Judge Heartfield played a crucial role in the development of the Eastern District patent docket. He took the first patent case in Marshall to trial in 1999 (Texas Instruments v. Hyundai), and over the course of that case his writings, later known as the “Jello-O” trilogy (eventually five massively substantive opinions over a ten week period – copies appended at the bottom) displayed a standard for judicial management of patent cases that challenged the judges that followed.
Why Jell-O? This excerpt from Jello-O I tells the story:
At the “Evidentiary Hearing” held before this Court on February 4, 1999, counsel for Texas Instruments, Mr. Kenneth Adamo, succinctly described the trouble with Hyundai’s various arguments it levies to support its “TI Country Concept” interpretation of the License Agreement: “… Hyundai’s license defense, to try to figure out what the defense has been, when, and what the parameters are, if I can use an expression from my childhood, has been like trying to nail Jell-O to a wall.” Transcript of Evidentiary Hearing at 89. This Court has felt similar frustration throughout Hyundai’s briefing and motions. Well Mr. Adamo, consider the Jell-O nailed.
Jell-O I at fn 82 (yes, “eighty-two”) (emphasis added). This massive opinion was handed out at the conclusion of the hearing. The lawyers reading it in the car on the way back from the hearing in Beaumont related that were laughing so hard they had to pull over to avoid causing a wreck.
Judge Heartfield’s wit translated well in his opinions, where they served to make clear to the parties that no matter how much they threw at him, he was equal to the task. “Candor and accuracy are endangered species at hearings;” he once told the parties. “[I]t is nice to know that occasionally these curious beasts roam an environment that so desperately needs them.” A later opinion elaborated that “Well, these curious beasts are nowhere to be found in this particular motion.”
And later in the same opinion “When this Court takes its final step back to see the forest for the trees, it notices Hyundai trying to burn a few of them off.” A later opinion analogized the parties’ dispute to an episode of Star Trek: The Next Generation.
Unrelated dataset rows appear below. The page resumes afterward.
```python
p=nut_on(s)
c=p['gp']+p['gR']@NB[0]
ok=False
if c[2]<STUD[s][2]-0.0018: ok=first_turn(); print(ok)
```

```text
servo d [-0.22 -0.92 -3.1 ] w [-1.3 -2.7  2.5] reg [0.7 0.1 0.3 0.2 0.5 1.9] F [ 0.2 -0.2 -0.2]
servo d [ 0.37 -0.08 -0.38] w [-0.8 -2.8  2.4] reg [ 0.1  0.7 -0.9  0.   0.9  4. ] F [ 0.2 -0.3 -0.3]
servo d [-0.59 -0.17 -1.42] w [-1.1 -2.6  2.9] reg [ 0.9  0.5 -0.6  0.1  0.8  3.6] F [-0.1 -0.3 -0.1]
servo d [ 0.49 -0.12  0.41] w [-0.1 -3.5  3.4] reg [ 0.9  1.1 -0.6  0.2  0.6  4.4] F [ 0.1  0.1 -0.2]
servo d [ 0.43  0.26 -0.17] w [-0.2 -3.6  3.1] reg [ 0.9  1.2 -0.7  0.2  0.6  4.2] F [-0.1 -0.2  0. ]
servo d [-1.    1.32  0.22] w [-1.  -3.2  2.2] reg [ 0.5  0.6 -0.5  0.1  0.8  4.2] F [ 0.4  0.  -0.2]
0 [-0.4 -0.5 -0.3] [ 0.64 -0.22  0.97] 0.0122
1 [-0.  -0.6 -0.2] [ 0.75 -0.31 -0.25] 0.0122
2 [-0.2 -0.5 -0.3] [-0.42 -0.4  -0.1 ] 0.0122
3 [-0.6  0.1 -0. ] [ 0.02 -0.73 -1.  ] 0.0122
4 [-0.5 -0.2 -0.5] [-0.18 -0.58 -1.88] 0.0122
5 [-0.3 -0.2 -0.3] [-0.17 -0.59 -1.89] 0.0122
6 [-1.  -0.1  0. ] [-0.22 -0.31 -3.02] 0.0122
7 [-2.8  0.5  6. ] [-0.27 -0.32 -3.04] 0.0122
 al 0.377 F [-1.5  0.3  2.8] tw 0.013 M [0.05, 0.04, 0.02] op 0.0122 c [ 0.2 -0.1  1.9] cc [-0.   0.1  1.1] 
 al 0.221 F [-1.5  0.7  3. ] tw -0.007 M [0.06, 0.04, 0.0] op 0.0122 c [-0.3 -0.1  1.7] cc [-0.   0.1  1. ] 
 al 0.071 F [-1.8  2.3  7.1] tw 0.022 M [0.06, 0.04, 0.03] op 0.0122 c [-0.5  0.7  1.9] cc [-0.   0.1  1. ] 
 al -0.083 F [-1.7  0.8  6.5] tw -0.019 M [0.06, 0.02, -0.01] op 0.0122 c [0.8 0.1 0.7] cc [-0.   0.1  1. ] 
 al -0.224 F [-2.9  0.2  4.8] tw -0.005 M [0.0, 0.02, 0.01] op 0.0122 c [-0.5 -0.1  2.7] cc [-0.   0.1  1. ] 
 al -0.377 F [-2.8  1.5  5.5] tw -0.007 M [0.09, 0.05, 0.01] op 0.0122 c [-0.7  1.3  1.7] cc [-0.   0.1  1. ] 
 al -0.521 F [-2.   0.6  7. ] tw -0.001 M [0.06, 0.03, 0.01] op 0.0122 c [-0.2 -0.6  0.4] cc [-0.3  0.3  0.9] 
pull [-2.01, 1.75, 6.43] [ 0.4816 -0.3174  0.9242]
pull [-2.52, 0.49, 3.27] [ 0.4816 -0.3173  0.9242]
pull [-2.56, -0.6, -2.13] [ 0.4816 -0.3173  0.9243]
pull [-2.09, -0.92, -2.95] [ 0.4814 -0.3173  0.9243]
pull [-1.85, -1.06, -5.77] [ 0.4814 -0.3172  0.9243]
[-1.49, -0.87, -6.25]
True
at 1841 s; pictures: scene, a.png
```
It then prefaced an important finding with “Well hear ye, hear ye, [party].” and closed with this “Well [party], try to excerpt, re-define, and confuse this:” Another metaphor about the parties successfully giving birth to a “healthy, sales-cap termination clause” was accompanied by a sad footnote. “Don’t smoke those cigars just yet,” he cautioned readers. “[T]he newborn is about to cause a ruckus.”
Judge Heartfield was the king of timely metaphors, once describing an example of bad handwriting as “the equivalent of someone wearing an astronaut’s suit and writing on a post-it note with a Putt-Putt pencil.” In another opinion he observed that “Thankfully . . . the Supreme Court stuck some prongs in this statute so that courts like this one can properly handle it.” A Heartfield opinion was avidly followed, at least at the end of the hall my office was a located in, because his prose made clear that he had identified the issue to be decided, evaluated the legal standards and the facts, and made clear why he came out the way he did. And the language was to die for.
Judge Heartfield and his wife, Cornelia, were married for over sixty years. His son, J. Thad Heartfield and his wife, Melanie, live in Beaumont, Texas. His daughter, Jennifer Heartfield Fleming and her husband, Scott, live in Rockwall, Texas. I know they have our sympathies in their loss. We will all miss Judge Heartfield greatly.